Alert on the security-relevant operations specifically:

CoreAzureBackup
| where TimeGenerated > ago(1d)
| where OperationName has_any ("StopProtectionWithRetainData", "StopProtectionWithDeleteData", "DisableSoftDelete")
| project TimeGenerated, OperationName, BackupItemUniqueId, State

Enterprise scenario

A European fintech platform team ran ~900 production VMs across two GeoRedundant Recovery Services vaults, governed by a central backup squad with Backup Contributor on the landing-zone subscriptions. A red-team exercise compromised a CI service principal that, through role inheritance, held Backup Contributor. The red team’s playbook was textbook ransomware: before touching workloads, disable soft delete and stop-protection-with-delete-data on the crown-jewel VMs to destroy the recovery path. With only immutability enabled (unlocked), the audit showed the attacker could have disabled immutability first and then deleted – the lock had never been flipped because nobody wanted to lose the ability to shorten retention.
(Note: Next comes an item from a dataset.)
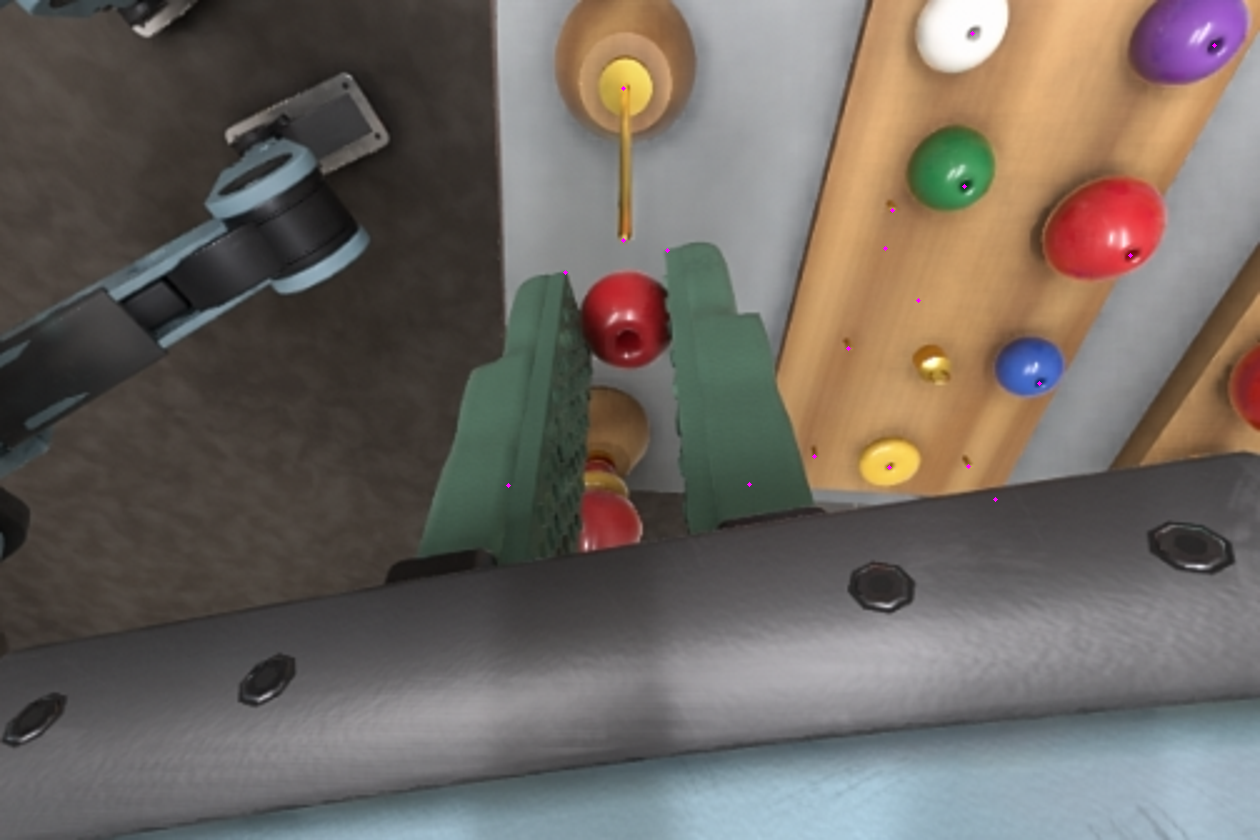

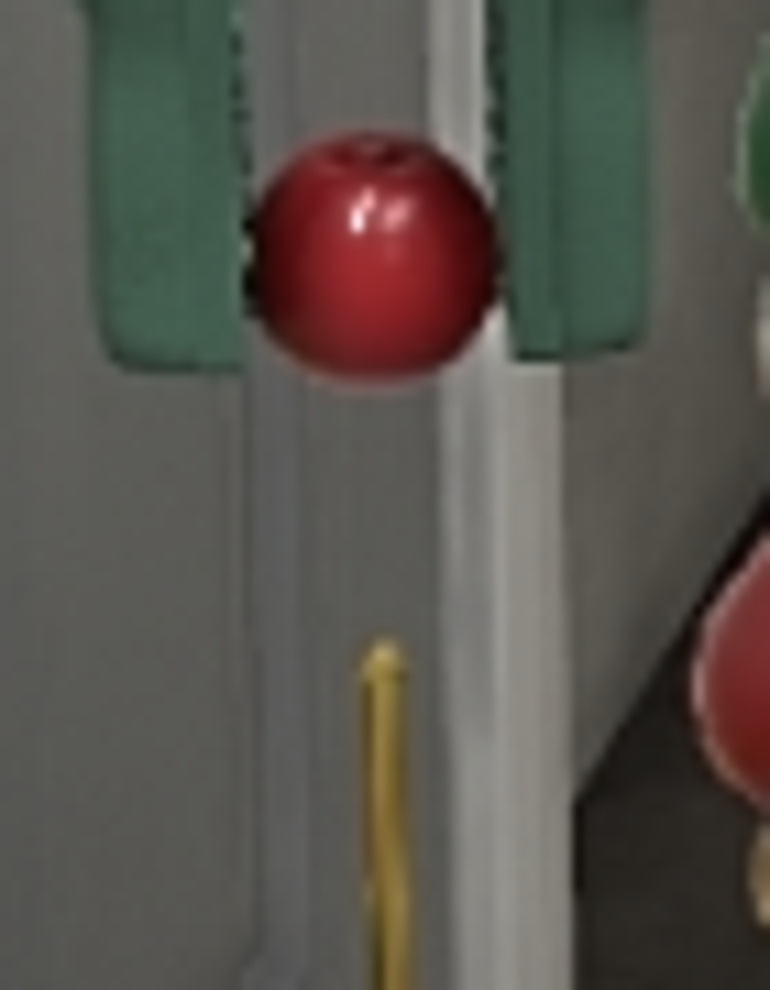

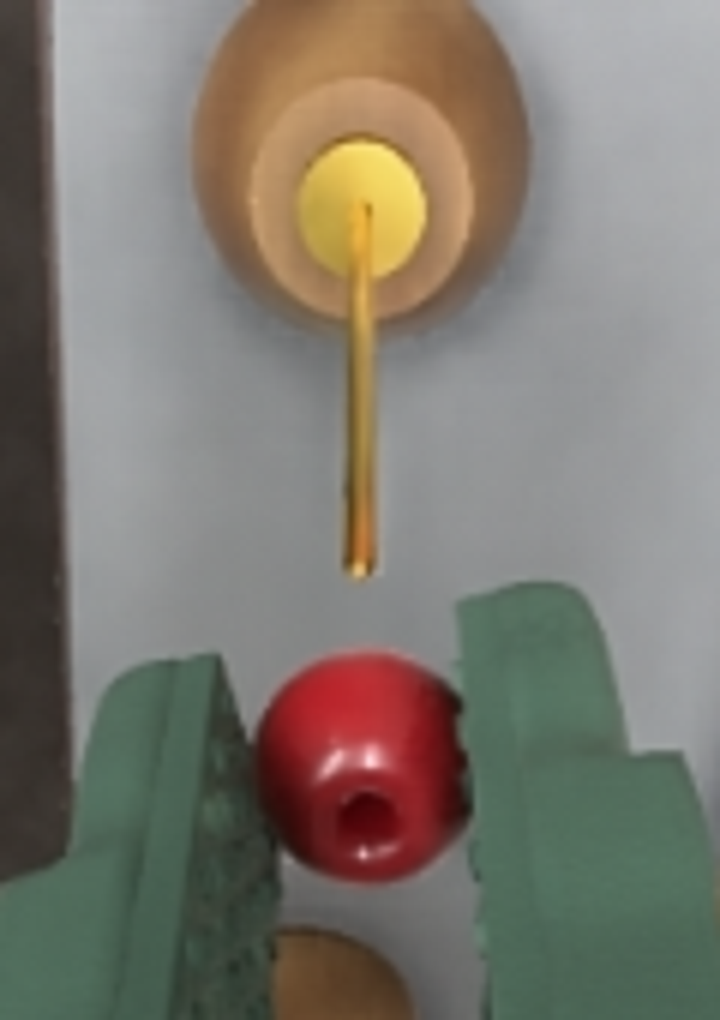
The fix was sequencing, not new technology. They (1) audited every policy’s retention and trimmed three over-long yearly schedules, (2) flipped immutability to Locked on both vaults, (3) set soft delete to AlwaysON / 30 days, and (4) stood up a Resource Guard in a separate security tenant and mapped both vaults to it, so the backup squad’s standing rights no longer included disabling soft delete or stopping protection – those now required a PIM-activated Backup Operator role on the guard, approved by the security team. The re-run red team, holding the same Backup Contributor, was fully blocked:

# Re-run attacker, holding Backup Contributor in the workload tenant, tries to
# strip protection. With the Resource Guard mapped, this FAILS authorization
# because the identity has no Backup Operator role on the guard in Tenant B.
az backup protection disable \
  --resource-group rg-backup-prod --vault-name rsv-prod-weu \
  --container-name <c> --item-name <vm> \
  --backup-management-type AzureIaasVM --delete-backup-data true
# -> ResourceGuard: operation requires authorization on the Resource Guard.

The lesson the team wrote into their platform standard: these four controls are only worth anything combined and locked. Any single one, left unlocked or co-located with the admin who would be the attacker, is theatre.